Popular Concussion Assessments' Reliability Using High School and Collegiate Athletes

Thursday, April 3, 2014
Exhibit Hall Poster Area 1 (Convention Center)
Carol C. Irwin1, Yuhua Li1, Edina Bene1, Amanda Rach2, Brandon Baughman2, Brian Schilling1 and Lawrence Weiss1, (1)University of Memphis, Memphis, TN, (2)Semmes-Murphey Spine and Neurologic Institute, Memphis, TN
Background/Purpose: The incidence of sports-related mild traumatic brain injury (MTBI), or concussion, is alarming, with an estimated 1,700,000 MTBIs diagnosed yearly (Faul, Xu, Wald, & Coronado, 2010). Concussion diagnosis is difficult as symptom constellation can vary considerably across athletes. The use of diagnostic tests to determine if a MTBI has occurred and when the individual should return to play (RTP) has been outlined as best practice in concussion consensus statements. Research has shown using two or more tests increases reliability in determining when concussed athletes can RTP (Lee, Sullivan, & Schneiders, 2013). Two commonly used tests are the Immediate Post Concussion Assessment and Cognitive Testing battery (ImPACT™), a computerized diagnostic test that measures neurocognitive functions (memory) and NeuroCom™, which uses force plate technology to measure postural stability (balance). The purpose of this study was to examine the stability reliability of both ImPACT™ and NeuroCom™ in non-concussed high school and collegiate student athletes.

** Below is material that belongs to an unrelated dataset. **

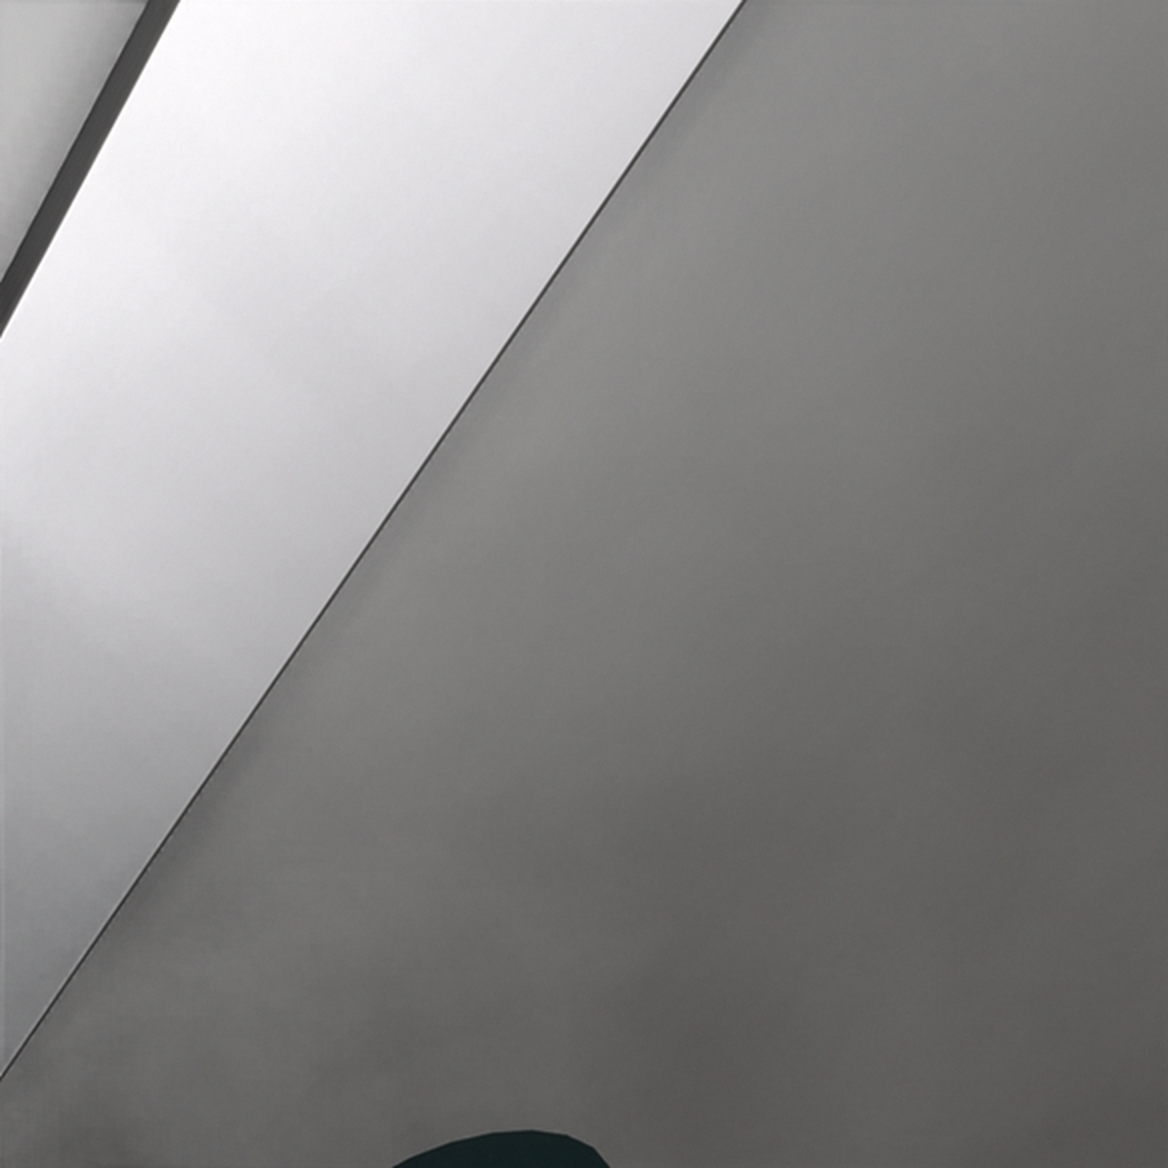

Method: High school (n = 92) and collegiate (n = 73) athletes (male & female; football, basketball, volleyball, soccer, cheer) were tested twice using ImPACT™ and NeuroCom™ approximately 3-4 months between test sessions (pre/post season). Data from subjects who scored an invalid baseline performance, experienced a concussive event within 24 months prior to testing, or reported a diagnosis of ADHD or learning disability were excluded. Composite scores from measurement modules for both ImPACT™ (5 modules) and NeuroCom™ (11 modules) were compared using intraclass correlations to determine reliability. An ideal intraclass correlation measure of 0.9 or higher is expected when determining a clinical diagnostic test (Randolph, McCrea, & Barr, 2005).

Analysis/Results: ImPACT™ composite score intraclass correlations for high school participants (listed first) and college (listed second) were:  Verbal memory=0.65, 0.42; visual memory=0.69, 0.65; visual motor speed=0.79, 0.76; reaction time=0.59, 0.60; and impulse control=0.63, 0.66. NeuroCom™ intraclass correlations for its 11 modules ranged from 0.08 to 0.85 for high school athletes, and 0.13 to 0.67 for college athletes. A few composite scores came close to the 0.9 or higher; however, all results indicated a low to moderate level of reliability.

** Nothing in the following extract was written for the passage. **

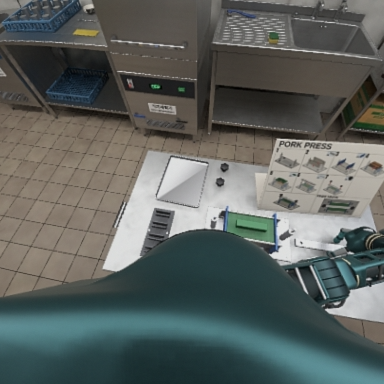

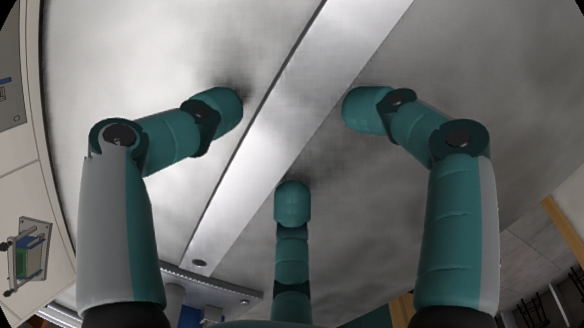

Conclusions: Basing diagnostic decisions on measures with low to moderate reliability is problematic, and possibly hazardous to the health of concussed athletes. This study found widely utilized ImPACT™ and NeuroCom™ protocols to have scored low to moderate reliability among high school and college student athletes, and calls for further research to revise noted tests and to develop more accurate protocols to identify MTBI.